“He has some clients in the festival,” Bridget said, squinting at Maddy’s face to regard her handiwork.

“How come he wasn’t on Steven’s plane?”

“Bentley Howard paid for this trip because he has meetings. He was staying with me at Mile’s End because they wouldn’t pay, but he’s very practical. Only schnors when he has to.”

She passed Maddy a hand mirror. Her eyes were smoky, sexy. “Wow,” Maddy said. “You’re really good at this.”

“Now stand up and look in the mirror.”

Maddy rose in her heels and moved toward the mirror on the wall. The makeup and the dress were perfect together. She felt like a princess, elegant, even regal. She had never been all that interested in clothing, beyond the way the right outfit could help her book a role, but now she was curious about the fabric, the cut, the way a dress could change the way you felt.

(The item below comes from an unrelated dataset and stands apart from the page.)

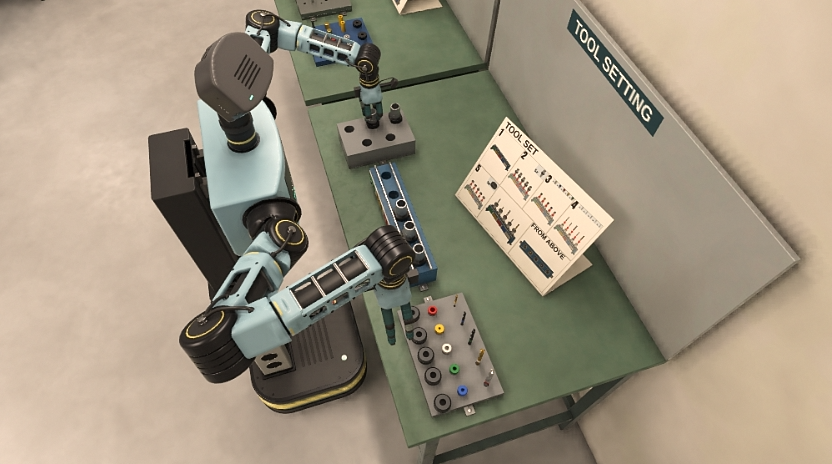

When Maddy arrived in the lobby at seven, she found Zack waiting on a couch. “Nice dress,” he said. She had the cape on her arm, not sure whether to put it on at the hotel or at the theater.

“Thanks. Your mother got it for me.”

Zack rolled his eyes, and she wondered if he was feeling competitive with his mother for having signed Maddy. “She has impeccable taste. So I hear you have an audition coming up.”

“Yes, Walter Juhasz will be here on Monday.” He nodded. “I don’t even think I have a serious chance at a Juhasz film, but they say I do, so . . .”

“How’s Dan? He didn’t want to come to get publicity?”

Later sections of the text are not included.